Henry Mayo (1733–1793) was an English dissenting minister and tutor, known also as a magazine editor.

==Life==
Born in the west of England, Mayo came from Plymouth to London in 1756, and was admitted to the dissenting academy in Mile End Road. He preached for a short time at Northampton, and then became (1762) the pastor of the Independent congregation in Nightingale Lane, Wapping, London. He continued in charge there for the rest of his life.

In 1763 Mayo was engaged in controversy with John Gill on infant baptism. He strongly opposed the efforts of the 1770s, led by Edward Pickard, to find alternate religious tests in place of subscription to the 39 Articles. He edited The London Magazine from about 1775 to 1783; James Boswell and Edward Dilly were partners in it. Mayo knew Samuel Johnson socially through the Dillys, and Boswell gave an account of a conversation they had from 1773 in his Life of Johnson, which earned Mayo the nickname "the Literary Anvil".

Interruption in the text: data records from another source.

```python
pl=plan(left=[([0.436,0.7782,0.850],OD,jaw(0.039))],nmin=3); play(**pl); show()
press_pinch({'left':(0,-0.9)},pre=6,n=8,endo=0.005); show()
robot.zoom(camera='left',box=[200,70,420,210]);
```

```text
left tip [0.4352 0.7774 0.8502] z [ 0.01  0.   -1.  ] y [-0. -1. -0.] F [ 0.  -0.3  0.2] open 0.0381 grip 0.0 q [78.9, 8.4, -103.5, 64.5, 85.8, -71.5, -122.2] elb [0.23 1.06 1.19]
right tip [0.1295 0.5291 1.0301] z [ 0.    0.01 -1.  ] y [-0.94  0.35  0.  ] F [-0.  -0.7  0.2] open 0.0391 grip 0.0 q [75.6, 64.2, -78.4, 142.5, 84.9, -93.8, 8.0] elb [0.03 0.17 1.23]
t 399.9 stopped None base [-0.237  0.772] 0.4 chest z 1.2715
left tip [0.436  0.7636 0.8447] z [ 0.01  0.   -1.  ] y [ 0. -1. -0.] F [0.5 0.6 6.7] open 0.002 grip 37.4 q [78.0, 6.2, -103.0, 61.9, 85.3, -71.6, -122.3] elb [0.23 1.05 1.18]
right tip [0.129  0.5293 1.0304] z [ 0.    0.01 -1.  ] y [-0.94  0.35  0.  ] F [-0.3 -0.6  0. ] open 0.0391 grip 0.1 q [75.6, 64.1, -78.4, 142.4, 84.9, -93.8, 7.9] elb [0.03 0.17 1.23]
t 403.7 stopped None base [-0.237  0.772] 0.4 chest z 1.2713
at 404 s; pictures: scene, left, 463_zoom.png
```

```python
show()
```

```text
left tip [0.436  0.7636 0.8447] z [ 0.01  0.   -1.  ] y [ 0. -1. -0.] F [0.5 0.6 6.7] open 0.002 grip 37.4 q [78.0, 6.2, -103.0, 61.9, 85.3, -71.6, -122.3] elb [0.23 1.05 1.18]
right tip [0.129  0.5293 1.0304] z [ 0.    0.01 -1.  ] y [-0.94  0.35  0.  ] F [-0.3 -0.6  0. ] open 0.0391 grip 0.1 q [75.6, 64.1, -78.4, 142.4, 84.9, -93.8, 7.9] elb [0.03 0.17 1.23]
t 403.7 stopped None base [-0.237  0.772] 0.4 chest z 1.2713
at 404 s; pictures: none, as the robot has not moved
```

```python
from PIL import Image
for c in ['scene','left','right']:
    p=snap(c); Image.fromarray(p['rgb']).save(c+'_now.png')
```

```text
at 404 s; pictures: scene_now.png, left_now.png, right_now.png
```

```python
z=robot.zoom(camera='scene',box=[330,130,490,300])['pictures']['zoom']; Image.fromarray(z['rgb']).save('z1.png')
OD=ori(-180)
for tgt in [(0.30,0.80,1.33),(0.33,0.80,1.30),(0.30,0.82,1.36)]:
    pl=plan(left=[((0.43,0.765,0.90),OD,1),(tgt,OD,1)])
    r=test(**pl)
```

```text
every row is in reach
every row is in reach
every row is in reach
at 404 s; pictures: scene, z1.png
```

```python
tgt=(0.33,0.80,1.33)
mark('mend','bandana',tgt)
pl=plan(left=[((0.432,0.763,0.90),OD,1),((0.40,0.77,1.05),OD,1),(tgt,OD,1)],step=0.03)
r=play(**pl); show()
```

Mayo held the degrees of D.D. and LL.D., and on the death of Thomas Gibbons in 1785 was chosen one of the tutors at Homerton Academy. He died at his house in Wellclose Square 4 April 1793, and was buried in Bunhill Fields.

==Family==
Mayo was twice married, first to Jane Marder, the widow of Mr. Martin, a West India merchant, with one daughter; and secondly to Jane Belfour, and had issue two daughters.